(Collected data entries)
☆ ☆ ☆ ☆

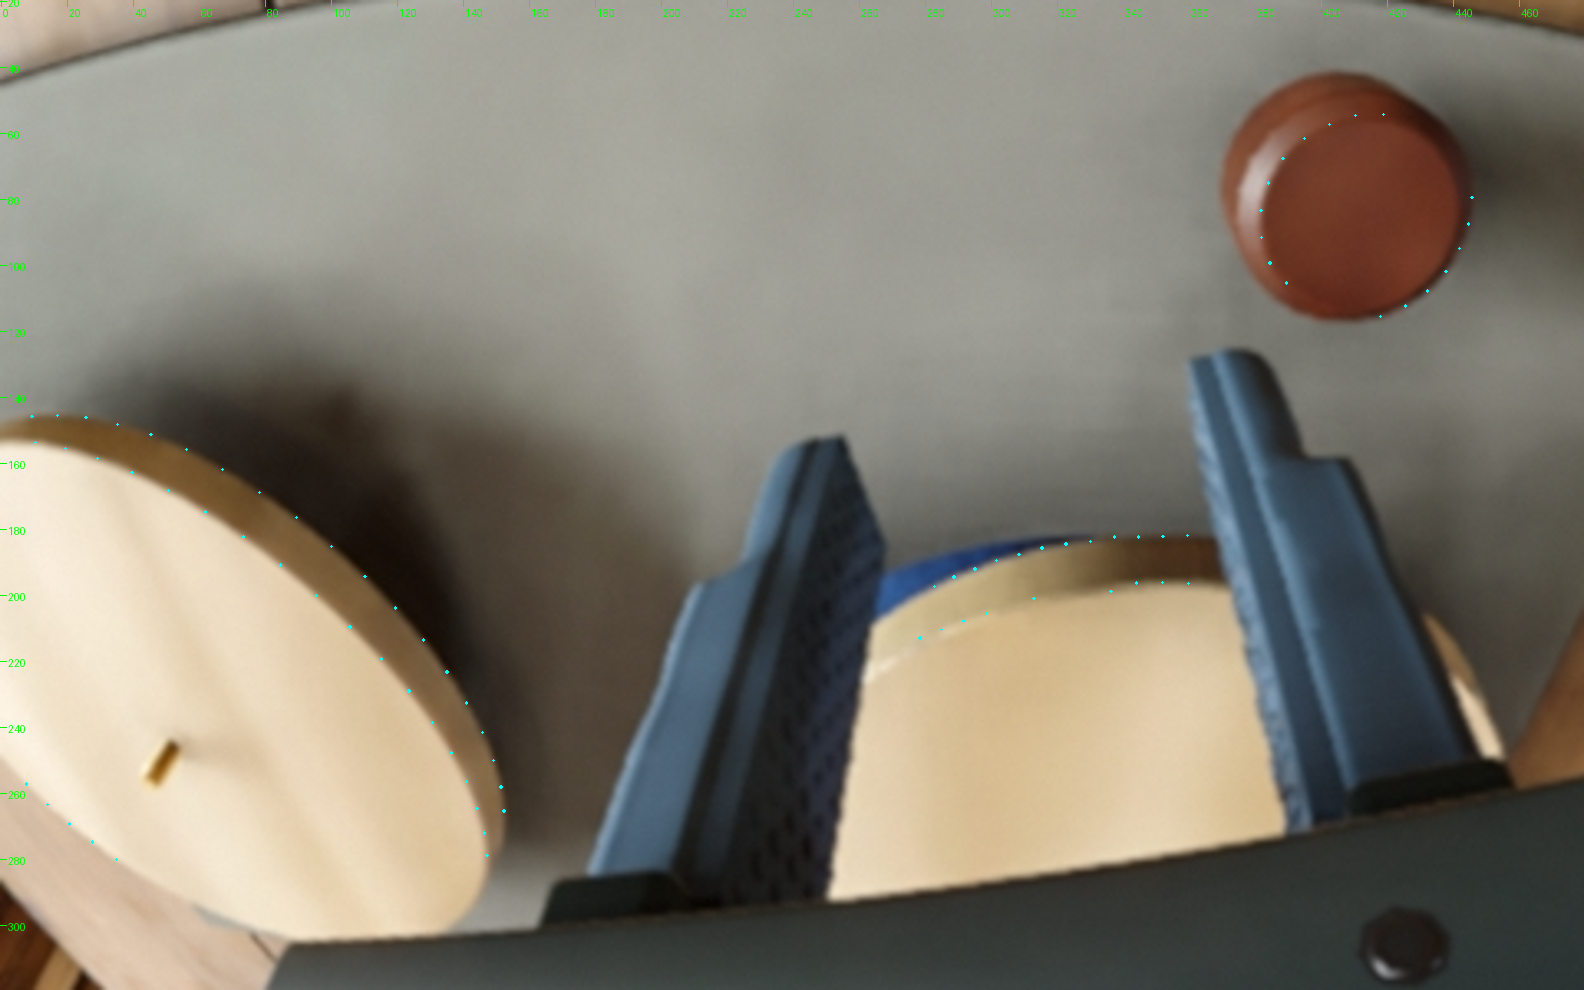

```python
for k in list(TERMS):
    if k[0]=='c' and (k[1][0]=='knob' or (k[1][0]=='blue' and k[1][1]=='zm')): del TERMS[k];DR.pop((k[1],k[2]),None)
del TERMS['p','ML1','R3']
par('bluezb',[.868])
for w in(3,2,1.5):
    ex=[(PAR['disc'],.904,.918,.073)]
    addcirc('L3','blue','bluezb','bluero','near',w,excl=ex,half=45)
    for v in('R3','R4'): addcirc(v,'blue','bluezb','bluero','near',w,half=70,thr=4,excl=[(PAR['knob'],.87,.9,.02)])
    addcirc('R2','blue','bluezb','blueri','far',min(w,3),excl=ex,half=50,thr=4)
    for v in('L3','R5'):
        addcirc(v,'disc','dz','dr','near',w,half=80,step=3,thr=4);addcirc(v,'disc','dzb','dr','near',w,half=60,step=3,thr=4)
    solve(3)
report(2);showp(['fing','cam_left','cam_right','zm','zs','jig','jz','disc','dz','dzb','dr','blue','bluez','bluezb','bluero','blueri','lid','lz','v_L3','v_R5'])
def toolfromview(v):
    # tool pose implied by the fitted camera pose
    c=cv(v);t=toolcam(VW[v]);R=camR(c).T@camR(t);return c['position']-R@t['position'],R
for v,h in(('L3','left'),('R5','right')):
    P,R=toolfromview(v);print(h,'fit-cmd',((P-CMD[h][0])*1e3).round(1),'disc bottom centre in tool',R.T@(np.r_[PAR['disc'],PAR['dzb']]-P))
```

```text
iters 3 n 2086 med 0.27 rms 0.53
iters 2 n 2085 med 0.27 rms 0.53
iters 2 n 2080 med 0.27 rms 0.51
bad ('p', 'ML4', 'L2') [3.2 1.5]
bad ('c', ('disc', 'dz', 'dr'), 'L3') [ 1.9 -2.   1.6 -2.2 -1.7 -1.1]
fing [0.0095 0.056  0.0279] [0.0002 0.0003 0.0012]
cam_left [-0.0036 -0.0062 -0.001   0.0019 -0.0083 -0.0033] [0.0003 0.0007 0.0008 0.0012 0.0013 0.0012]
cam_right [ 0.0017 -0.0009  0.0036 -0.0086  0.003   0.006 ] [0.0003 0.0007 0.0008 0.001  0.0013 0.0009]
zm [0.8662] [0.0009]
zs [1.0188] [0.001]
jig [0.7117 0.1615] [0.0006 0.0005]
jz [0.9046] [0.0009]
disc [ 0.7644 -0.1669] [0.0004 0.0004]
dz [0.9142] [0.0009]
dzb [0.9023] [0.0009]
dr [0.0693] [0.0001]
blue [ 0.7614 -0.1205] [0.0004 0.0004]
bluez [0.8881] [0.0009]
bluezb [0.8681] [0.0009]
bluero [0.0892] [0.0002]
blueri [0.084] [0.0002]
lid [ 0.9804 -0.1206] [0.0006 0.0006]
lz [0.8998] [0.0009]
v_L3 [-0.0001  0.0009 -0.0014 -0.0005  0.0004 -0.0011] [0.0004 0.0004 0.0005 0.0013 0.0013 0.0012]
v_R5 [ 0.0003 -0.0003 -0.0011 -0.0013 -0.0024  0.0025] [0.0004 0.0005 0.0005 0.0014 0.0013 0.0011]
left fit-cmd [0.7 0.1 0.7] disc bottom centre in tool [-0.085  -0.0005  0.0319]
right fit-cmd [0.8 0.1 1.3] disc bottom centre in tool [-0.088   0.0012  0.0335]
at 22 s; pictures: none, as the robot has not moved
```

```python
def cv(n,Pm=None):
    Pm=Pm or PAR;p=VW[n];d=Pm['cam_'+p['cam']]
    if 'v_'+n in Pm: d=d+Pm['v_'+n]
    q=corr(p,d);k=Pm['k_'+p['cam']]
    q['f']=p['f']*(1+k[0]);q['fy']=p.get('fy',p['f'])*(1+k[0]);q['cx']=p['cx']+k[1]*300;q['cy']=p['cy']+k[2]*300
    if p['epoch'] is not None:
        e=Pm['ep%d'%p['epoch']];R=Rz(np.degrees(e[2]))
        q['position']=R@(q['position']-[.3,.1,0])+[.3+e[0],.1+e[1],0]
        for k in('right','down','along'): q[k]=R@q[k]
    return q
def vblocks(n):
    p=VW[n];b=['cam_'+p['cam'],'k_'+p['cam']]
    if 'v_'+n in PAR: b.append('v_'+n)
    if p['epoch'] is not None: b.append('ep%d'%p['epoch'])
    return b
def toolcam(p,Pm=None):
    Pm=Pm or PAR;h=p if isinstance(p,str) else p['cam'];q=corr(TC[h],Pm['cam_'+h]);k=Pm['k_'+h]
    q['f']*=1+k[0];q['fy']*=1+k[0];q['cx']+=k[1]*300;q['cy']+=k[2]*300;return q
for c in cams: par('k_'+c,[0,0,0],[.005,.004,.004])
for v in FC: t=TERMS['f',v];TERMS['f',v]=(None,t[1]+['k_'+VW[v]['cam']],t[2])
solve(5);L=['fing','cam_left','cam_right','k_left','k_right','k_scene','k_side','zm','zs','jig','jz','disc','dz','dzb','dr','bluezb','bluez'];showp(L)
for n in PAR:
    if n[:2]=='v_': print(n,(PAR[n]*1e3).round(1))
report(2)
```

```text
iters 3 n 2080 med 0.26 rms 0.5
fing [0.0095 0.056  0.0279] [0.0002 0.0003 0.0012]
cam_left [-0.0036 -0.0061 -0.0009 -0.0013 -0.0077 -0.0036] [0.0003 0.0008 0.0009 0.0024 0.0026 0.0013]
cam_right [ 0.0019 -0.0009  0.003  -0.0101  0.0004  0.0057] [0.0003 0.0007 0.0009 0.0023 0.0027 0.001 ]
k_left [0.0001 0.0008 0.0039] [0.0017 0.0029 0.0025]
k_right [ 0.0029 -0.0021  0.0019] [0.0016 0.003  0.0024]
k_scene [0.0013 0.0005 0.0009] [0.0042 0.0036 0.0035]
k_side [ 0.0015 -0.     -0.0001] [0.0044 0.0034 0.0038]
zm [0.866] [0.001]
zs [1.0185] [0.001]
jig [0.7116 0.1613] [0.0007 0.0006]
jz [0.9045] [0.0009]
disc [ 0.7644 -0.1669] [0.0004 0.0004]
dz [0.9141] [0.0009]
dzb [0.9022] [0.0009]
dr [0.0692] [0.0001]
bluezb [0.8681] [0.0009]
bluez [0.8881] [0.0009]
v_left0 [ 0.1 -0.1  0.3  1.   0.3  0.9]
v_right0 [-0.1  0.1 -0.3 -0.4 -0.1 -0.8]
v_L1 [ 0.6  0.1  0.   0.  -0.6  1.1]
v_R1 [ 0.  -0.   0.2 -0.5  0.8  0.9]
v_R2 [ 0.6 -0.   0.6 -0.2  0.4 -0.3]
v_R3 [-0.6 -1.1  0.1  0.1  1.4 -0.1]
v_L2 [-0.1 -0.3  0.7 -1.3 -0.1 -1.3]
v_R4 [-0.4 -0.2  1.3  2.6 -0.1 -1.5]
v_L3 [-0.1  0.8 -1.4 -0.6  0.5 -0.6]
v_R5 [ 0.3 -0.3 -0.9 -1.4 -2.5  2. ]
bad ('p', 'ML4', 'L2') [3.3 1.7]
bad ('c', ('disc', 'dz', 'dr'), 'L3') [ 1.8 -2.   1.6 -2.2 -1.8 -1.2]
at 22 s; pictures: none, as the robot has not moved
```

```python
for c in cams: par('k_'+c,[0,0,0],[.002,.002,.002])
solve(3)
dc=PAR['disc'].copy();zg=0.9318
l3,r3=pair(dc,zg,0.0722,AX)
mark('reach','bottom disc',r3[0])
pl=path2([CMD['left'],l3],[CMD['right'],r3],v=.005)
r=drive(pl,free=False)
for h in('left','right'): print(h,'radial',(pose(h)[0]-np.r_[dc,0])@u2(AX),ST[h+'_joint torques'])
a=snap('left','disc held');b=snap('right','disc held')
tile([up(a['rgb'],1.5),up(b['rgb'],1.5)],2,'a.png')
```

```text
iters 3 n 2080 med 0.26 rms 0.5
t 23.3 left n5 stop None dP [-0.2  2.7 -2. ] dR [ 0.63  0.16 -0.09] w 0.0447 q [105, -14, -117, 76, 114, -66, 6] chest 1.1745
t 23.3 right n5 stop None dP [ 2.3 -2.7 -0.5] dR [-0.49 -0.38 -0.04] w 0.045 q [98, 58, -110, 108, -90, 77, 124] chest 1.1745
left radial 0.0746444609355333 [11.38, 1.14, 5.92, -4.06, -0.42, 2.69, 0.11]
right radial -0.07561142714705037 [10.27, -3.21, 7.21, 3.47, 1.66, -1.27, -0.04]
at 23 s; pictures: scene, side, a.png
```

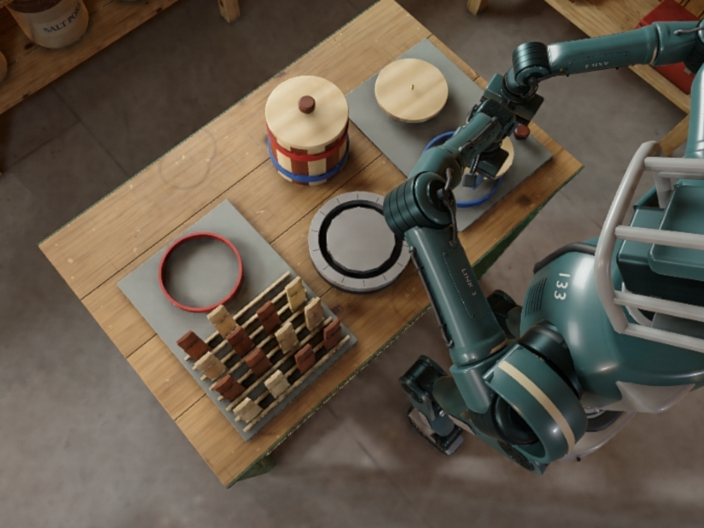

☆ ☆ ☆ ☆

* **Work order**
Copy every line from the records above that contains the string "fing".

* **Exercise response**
report(2);showp(['fing','cam_left','cam_right','zm','zs','jig','jz','disc','dz','dzb','dr','blue','bluez','bluezb','bluero','blueri','lid','lz','v_L3','v_R5'])
fing [0.0095 0.056  0.0279] [0.0002 0.0003 0.0012]
solve(5);L=['fing','cam_left','cam_right','k_left','k_right','k_scene','k_side','zm','zs','jig','jz','disc','dz','dzb','dr','bluezb','bluez'];showp(L)
fing [0.0095 0.056  0.0279] [0.0002 0.0003 0.0012]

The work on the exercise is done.